然而,2005613日,即商评委作出第三次裁定前十天,安徽省巢湖市中级人民法院(2005)巢民三初字第15号的生效终审判决,将圣芳公司的“采乐CALLE”商标被认定为驰名商标,且法院裁判文书的生效时间也早于商评委第三次裁定书生效之前。该生效案例随即被上报收入《人民法院生效判决认定的驰名商标统计表》(统计时间范围:20017月至200510月),并公开刊载于《中国商标报告》2006年第1卷。

 

二、争议焦点

1、简体采乐商标与繁体采乐商标,是否为同一商标?

2、引证商标在争议商标注册申请日以前,是否构成驰名商标?

3、争议商标是否构成对引证商标的复制、摹仿,以及争议商标注册在香皂、洗发香波、洗面奶、护发素等商品上,是否会误导公众,致使强生公司利益可能受到损害?

 

三、双方律师意见

在庭审中,上诉人代理律师指出:

第一,关于简体商标与繁体商标之异同。第三人(繁体手写的)采樂商标和简体采乐商标是两个不同的注册商标,被上诉人把两者混为一谈没有任何法律依据。第三人的上述两个商标与上诉人拥有的注册商标采乐CAILE更属不同商标。

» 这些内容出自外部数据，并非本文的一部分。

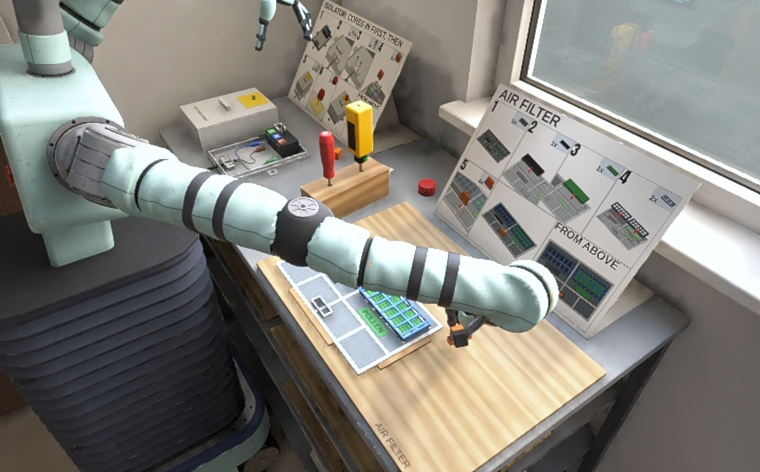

1、从注册证书及注册核准时间上看,第三人的两个注册商标分别于1993130日和2001321日在商标局核准注册,时间相差8年以上,分别拥有两个独立的商标注册证书(采樂为627498号,采乐为1541897号),分别注册在第5类人用药品同一类别。如果是两者属于同一商标的话,商标局就不可能给予两者在同一类别商品上分别注册;

2、从实际使用上看:繁体手写的采樂商标从来没有被第三人使用到其产品药品酮康唑洗剂(以下简称药品)中去,第三人却持续地在其药品中使用另一个未经注册的简体采乐商标,并将其冒充为注册商标长期使用,直至2001321日第三人另行申请简体采乐商标之后;

3、从商标局商标案(200096号“关于注册商标中文字使用问题的批复”中可以证明,商标局早已明确指出第三人自行变更繁体手写采樂注册商标的行为是属于《商标法》第30条第1款规定的“自行改变注册商标文字、图形或者其组合”的行为,具体确认了第三人擅自使用简体采乐商标的行为不能认定为合法使用繁体手写采樂注册商标的行为,也就佐证了国家商标主管机构认定两个商标根本就不是同一商标。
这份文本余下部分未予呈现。